Virtue is virtue. It value is as an end of itself. Agency doesn’t change that.

But also I don’t believe that determinism actually effects agency, if you think of agency as simply meaning “the ability to act according to your will”.

ETA: I got ninja’d by about 4 people :unamused:

Right, but it seems that you’re missing the point: What third way? Rather than talk about what things don’t decide free choices, what things do?

Even if we throw in the concept of souls, we can ask “How do souls make decisions?” or “Are souls blank slates? Or did my soul from birth differ from yours?”

It doesn’t help.

That’s why I say the non-existence of (spooky) free will is a fact about free will, and its definition, not a fact about our universe. Because no-one can even state a way that this kind of free will can exist in any flavor of universe.

Naked appeal to popularity? I am a little disappointed at that.

Personally, I like a “Little from Column A, Little from Column B” approach.

Sometimes, yes, restorative justice is the way to go. Even most times. But it sucks at addressing structural inequities and at addressing pure evil. Which I do believe exists.

And when it comes to those, I believe in justice like New Model Army does. I believe in getting the bastards.

I should also add that sometimes other models of justice are more applicable. I’m currently learning more about transformative justice, for instance.

As relates to the OP there is a third state between determined and random - generalization.

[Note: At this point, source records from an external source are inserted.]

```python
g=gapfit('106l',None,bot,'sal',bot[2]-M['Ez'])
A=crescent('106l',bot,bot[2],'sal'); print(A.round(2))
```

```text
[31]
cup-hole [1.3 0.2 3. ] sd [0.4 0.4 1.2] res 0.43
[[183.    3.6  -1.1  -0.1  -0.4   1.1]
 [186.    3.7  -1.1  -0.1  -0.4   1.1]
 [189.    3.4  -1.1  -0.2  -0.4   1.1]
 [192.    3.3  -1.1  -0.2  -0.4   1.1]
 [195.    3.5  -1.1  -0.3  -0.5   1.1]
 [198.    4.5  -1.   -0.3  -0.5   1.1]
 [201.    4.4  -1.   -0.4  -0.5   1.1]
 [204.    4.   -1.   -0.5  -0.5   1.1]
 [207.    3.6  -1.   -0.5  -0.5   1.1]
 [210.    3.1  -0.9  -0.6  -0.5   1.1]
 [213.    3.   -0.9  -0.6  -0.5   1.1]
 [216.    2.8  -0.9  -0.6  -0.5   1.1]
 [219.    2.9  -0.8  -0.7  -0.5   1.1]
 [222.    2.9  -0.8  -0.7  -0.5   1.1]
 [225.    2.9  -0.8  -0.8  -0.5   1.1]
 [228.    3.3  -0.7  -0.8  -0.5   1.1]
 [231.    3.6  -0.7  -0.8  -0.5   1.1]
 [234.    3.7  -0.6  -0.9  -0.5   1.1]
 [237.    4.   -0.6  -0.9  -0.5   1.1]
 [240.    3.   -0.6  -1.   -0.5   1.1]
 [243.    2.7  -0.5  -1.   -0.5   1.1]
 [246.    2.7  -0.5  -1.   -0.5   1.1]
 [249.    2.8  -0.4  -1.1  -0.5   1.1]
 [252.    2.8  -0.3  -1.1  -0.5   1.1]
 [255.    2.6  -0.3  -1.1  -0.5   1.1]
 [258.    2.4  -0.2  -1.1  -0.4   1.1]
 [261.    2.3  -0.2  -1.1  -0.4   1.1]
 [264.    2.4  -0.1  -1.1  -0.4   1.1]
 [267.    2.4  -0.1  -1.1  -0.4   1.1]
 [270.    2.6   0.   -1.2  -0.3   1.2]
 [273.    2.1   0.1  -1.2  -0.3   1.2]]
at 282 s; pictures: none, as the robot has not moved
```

A simple example is a neural net that is trained with two data sets:

2+2=4
4+4=8

When the net is tested with the input 3+3 it will generalize with the output 6. That is a condition the net has never ‘seen’ and it has no specific structure wired to yield that answer, so the generalized case is volition or free will.

How did it do this? Magic, or by following some set of internal rules about how to generalize? If the latter, this is still causal.

I believe causal implies a direct link between cause and effect. The net was never ‘told’ that 3+3=6. Of course there is a mechanism that performs the generalization. Otherwise it would be a ‘soul’.

BTW: I’m half way through the book you suggested 21 Lessons, very interesting discussion.